With the :truncation strategy you can also pass in options, for example:
<pre>
  DatabaseCleaner.strategy = :truncation, {:only => %w[widgets dogs some_other_table]}
</pre>

<pre>
  DatabaseCleaner.strategy = :truncation, {:except => %w[widgets]}
</pre>

(I should point out the truncation strategy will never truncate your schema_migrations table.)
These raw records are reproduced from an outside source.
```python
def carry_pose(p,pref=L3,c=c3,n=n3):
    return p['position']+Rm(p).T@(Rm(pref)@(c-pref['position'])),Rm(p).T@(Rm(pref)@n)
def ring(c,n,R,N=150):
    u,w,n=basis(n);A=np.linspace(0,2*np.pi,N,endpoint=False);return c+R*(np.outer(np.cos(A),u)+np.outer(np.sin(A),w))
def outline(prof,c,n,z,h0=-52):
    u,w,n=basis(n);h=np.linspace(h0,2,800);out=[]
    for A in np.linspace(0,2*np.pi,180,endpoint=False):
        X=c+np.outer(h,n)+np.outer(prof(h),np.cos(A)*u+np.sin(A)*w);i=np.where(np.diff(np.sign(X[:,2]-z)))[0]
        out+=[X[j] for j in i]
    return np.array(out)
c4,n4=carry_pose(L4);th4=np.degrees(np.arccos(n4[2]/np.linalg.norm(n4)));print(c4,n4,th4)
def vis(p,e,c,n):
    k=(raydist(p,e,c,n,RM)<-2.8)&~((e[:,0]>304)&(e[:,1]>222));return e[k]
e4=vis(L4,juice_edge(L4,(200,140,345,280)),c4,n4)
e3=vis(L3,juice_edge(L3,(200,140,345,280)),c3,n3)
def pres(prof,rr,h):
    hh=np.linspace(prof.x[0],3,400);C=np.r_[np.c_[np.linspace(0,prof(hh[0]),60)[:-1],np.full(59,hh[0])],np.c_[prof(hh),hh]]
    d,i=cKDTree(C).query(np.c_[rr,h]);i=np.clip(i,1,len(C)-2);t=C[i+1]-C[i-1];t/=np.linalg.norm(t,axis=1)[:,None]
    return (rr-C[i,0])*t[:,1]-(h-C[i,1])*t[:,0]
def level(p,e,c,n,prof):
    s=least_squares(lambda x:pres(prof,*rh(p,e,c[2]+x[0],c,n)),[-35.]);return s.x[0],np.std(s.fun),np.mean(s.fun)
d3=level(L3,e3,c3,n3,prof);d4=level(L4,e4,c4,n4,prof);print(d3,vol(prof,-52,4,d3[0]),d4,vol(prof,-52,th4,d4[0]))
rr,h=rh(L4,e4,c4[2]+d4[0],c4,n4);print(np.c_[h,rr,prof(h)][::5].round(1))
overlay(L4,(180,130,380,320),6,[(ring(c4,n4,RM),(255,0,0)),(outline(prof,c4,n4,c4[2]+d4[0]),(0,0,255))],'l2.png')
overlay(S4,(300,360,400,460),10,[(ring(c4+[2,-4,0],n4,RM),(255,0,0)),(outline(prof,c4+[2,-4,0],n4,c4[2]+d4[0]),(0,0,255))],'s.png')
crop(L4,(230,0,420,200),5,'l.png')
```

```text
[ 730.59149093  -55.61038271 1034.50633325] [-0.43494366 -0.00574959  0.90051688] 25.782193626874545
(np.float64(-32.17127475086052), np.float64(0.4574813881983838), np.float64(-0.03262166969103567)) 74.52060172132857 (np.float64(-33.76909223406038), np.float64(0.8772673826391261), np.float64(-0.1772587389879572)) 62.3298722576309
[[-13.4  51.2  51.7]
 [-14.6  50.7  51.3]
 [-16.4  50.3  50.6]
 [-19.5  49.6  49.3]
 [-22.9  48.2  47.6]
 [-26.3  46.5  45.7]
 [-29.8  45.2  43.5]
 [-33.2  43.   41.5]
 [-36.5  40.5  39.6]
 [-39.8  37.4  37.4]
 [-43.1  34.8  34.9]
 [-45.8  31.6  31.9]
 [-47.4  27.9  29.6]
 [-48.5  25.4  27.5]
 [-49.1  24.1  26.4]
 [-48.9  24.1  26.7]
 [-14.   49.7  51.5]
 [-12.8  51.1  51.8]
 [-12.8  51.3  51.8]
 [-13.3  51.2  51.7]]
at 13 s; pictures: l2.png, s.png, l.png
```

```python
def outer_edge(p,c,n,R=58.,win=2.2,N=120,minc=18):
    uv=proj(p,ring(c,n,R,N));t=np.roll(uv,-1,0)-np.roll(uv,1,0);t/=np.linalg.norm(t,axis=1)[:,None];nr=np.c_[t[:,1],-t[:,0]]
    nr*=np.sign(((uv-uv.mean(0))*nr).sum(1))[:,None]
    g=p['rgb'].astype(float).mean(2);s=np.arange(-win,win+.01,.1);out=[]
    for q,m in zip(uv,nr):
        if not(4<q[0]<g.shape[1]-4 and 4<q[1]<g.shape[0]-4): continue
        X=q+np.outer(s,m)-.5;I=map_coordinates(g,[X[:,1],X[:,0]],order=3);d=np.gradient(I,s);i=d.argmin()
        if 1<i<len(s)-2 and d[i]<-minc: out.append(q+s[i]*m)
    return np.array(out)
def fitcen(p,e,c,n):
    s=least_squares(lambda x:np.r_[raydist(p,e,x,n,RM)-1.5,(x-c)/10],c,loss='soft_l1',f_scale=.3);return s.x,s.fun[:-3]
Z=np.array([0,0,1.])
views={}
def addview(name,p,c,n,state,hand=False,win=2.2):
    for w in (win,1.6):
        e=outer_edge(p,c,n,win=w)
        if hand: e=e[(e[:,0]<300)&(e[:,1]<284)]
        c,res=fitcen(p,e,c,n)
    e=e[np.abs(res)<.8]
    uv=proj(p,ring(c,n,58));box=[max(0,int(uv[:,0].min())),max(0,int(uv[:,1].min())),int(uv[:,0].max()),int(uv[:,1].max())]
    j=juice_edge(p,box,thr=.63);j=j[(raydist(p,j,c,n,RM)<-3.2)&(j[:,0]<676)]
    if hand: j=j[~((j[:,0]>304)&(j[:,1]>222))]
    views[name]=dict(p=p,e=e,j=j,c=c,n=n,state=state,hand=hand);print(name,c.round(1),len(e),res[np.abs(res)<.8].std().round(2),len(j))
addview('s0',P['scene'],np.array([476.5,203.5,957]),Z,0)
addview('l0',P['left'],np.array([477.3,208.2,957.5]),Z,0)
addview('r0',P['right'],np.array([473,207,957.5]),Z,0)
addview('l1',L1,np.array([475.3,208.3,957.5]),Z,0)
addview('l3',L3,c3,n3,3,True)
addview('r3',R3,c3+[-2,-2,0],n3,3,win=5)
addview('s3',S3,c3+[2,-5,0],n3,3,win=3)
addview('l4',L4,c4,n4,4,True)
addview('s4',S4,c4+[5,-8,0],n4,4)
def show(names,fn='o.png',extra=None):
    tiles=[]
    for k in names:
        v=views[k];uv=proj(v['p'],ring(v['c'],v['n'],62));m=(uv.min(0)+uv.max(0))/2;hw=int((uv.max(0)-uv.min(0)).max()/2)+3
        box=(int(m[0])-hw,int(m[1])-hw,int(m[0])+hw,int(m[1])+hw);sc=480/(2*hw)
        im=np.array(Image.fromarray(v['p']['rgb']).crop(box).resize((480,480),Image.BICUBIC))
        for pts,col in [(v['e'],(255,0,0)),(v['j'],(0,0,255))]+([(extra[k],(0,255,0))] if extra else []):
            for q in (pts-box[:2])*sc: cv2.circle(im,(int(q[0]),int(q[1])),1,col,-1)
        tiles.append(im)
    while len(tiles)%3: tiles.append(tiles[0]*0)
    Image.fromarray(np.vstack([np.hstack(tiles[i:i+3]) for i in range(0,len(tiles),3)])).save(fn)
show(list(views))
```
Some strategies require that you call DatabaseCleaner.start before calling clean 
(for example the :transaction one needs to know to open up a transaction). So
you would have:

<pre>
  require 'database_cleaner'
  DatabaseCleaner.strategy = :transaction
  
  DatabaseCleaner.start # usually this is called in setup of a test
  dirty_the_db
  DatabaseCleaner.clean # cleanup of the test
</pre>

At times you may want to do a single clean with one strategy.  For example, you may want
to start the process by truncating all the tables, but then use the faster transaction
strategy the remaining time.  To accomplish this you can say:

<pre>
  require 'database_cleaner'
  DatabaseCleaner.clean_with :truncation
  DatabaseCleaner.strategy = :transaction
  # then make the DatabaseCleaner.start and DatabaseCleaner.clean calls appropriately
</pre>

Example usage with RSpec:

<pre>
Spec::Runner.configure do |config|

  config.before(:suite) do
    DatabaseCleaner.strategy = :transaction
    DatabaseCleaner.clean_with(:truncation)
  end

  config.before(:each) do
    DatabaseCleaner.start
  end

  config.after(:each) do
    DatabaseCleaner.clean
  end

end
</pre>

For use in Cucumber please see the section below.



h2. Why?

One of my motivations for writing this library was to have an easy way to 
turn on what Rails calls "transactional_fixtures" in my non-rails 
ActiveRecord projects.  For example, Cucumber ships with a Rails world that
will wrap each scenario in a transaction.  This is great, but what if you are 
using ActiveRecord in a non-rails project?  You used to have to copy-and-paste
the needed code, but with DatabaseCleaner you can now say:

<pre>
  #env.rb
  require 'database_cleaner'
  require 'database_cleaner/cucumber'
  DatabaseCleaner.strategy = :transaction
</pre>

Now lets say you are running your features and it requires that another process be 
involved (i.e. Selenium running against your app's server.)  You can simply change
your strategy type:

<pre>
  #env.rb
  require 'database_cleaner'
  require 'database_cleaner/cucumber'
  DatabaseCleaner.strategy = :truncation
</pre>

You can have the best of both worlds and use the best one for the job:
<pre>
  #env.rb
  require 'database_cleaner'
  require 'database_cleaner/cucumber'
  DatabaseCleaner.strategy = (ENV['SELENIUM'] == 'true') ? :truncation : :transaction
</pre>

h2. COPYRIGHT

Copyright (c) 2009 Ben Mabey. See LICENSE for details.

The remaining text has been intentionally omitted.